5 comentarios en Tipo único
  1. 1

    Es muy interesante lo que cuentas, ¡sobre todo lo de que ganas más de 39.000 euros al año! ¡Nadie entiende lo que sigas moviéndote por ahí con esa bici tan vieja!

    La cuestión es, de todas formas, algo chunga. Porque eso de que los que más pagáis queráis reformar el sistema para ¿pagar menos? no queda muy bien. Otra cosa es lo de Warren Buffet, que quiere pagar más.

    ¿O lo que quieres es pagar lo mismo, o más, pero que se monte de otra manera, para que sea más justo? Eso puede tener mejor prensa, pero tampoco tanta, que estamos en España. Ya se sabe, lo despachamos con un sencillo «ya está aquí el pringao rabiosillo, que como no tiene más remedio que pagar y pasar por el aro, quiere que todos pringuemos, pues que le den».

    Una cosa que alguna vez hemos comentado en clase y que es interesante es lo de la Sanidad pública. Ese rollo de que el Estado permita a los funcionarios, con las ventajas de estabilidad laboral y de sueldo en los escalones bajos que tenéis, optar por dedicar vuestras cotizaciones a pagar un seguro privado es un escándalo. Si el sistema de Muface funciona tan bien, que se generalice, ¿no?

    Pero claro, todos sabemos que si así se hiciera la SS se descapitalizaría de tal forma que quebraría y eso no loo quiere nadie, de manera que el chollito es sólo para funcionarios. Es muy anómalo, pero es que las decisiones sobre gasto público y servicios públicos en este país lo son.

    ¡Y actualiza la foto del blog, ahora que te has cortado el pelo!

    Comentario escrito por Clara S. — 07 de noviembre de 2007 a las 5:45 pm

  2. 2

    Bueno, la verdad es que tengo unos «ingresos fijos» que están en el entorno de los 35.000 euros brutos anuales, si no tengo mal entendido. Con lo que, a poco que hagas un par de trabajos, alguna conferencia, te paguen derechos de autor por algún libro o algo así, es fácil que se supere la barrera de los 39.000 en cuestión. Pero vamos, por los pelos. De todas formas, vamos, tú misma, si conoces mi bici sabrás que soy más encantador, en realidad, por mi legendaria austeridad que por lo que pueda ganar. Precisamente por eso nada más lejano a mis intenciones que pedir que me bajen los impuestos. Es más, si lees bien lo que he escrito, no pido tanto que me los suban (no por nada sino para no sentirme gilipollas, dado que la verdad es que en general el sistema actual permite a gente con mucha más renta pagar mucho menos) como que deje el Estado de gastar para satisfacer mis necesidades y las de la gente de mi entorno. Pero vamos, que si hay que apoyar a Warren Buffet, vaya desde aquí mi entusiástico sostén a sus propuestas.

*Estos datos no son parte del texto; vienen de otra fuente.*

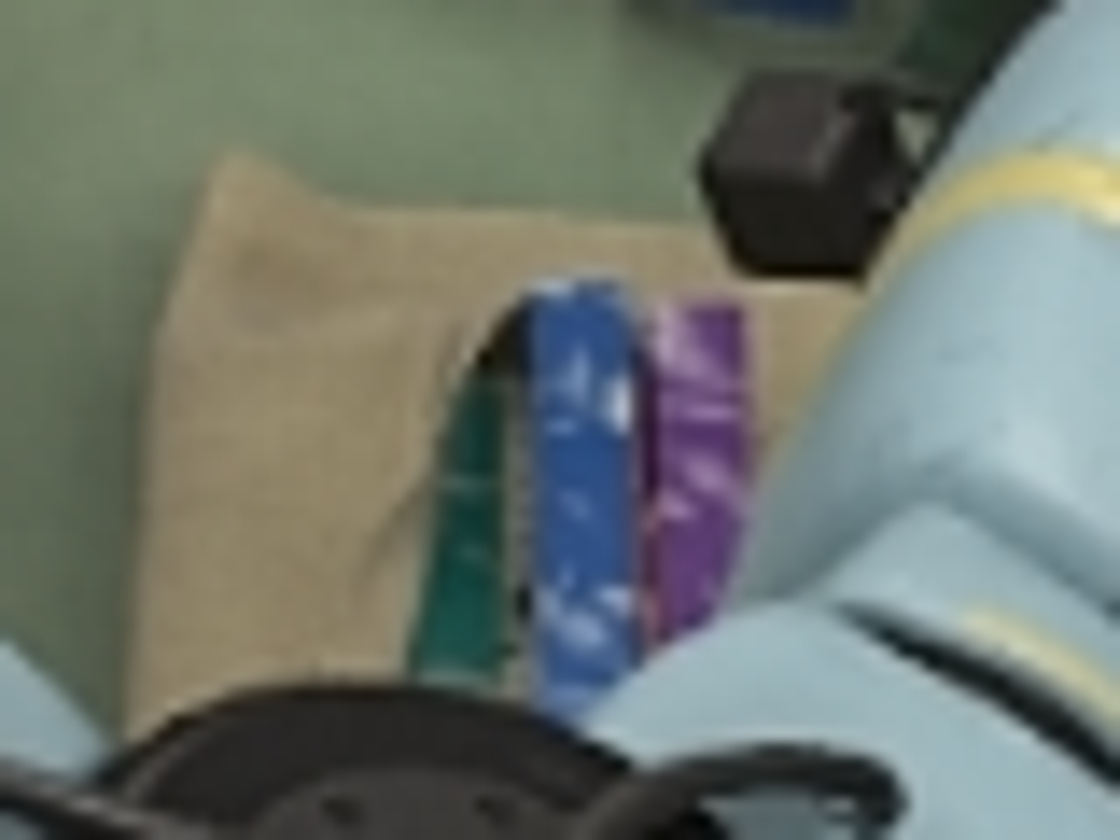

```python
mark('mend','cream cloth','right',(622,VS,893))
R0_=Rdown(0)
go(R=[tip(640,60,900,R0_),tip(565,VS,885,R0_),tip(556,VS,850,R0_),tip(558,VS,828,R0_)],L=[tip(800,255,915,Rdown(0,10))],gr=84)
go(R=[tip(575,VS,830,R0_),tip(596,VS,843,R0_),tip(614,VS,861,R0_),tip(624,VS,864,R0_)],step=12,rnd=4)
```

    Por lo demás, respecto de lo de MUFACE, ya se habló aquí del asunto:
    http://www.lapaginadefinitiva.com/aboix/?p=38

    Comentario escrito por Andrés Boix Palop — 07 de noviembre de 2007 a las 5:55 pm

  3. 3

    La verdad es que me ha encantado tu articulo.
    Hecho de menos links a otras paginas, donde poder acumular mas informacion o diferentes puntos de vista.
    Eso no quita que considere tu articulo muy ameno y educativo. Ademas, lo que tambien me gusta que presentas los datos de una forma aseptica, es decir, sin entrar a tontos enfrentamientos de facha-comunista y sin insultar.
    Otra vez, felicidades por este blog.

    Comentario escrito por patata — 13 de noviembre de 2007 a las 5:01 pm

  4. 4

    Me uno a las felicitaciones, porque además el bloc es muy interesante para quienes estudiamos o hemos estudiado Derecho, que muchas veces no tenemos demasiado clara la importancia real y cotidiana de muchas cosas que estudiamos desde un prisma demasiado teórico y ajeno a la realidad.

    Gracias por todo. Si es que lo de «tipo único» es un título muy bien puesto.

    Comentario escrito por Clara S. — 14 de noviembre de 2007 a las 10:45 am

  5. 5

    Interesante articulo, estoy de acuerdo contigo aunque no al 100%:)

    Comentario escrito por Biakbobia — 09 de diciembre de 2010 a las 10:15 am

Comentarios cerrados para esta entrada.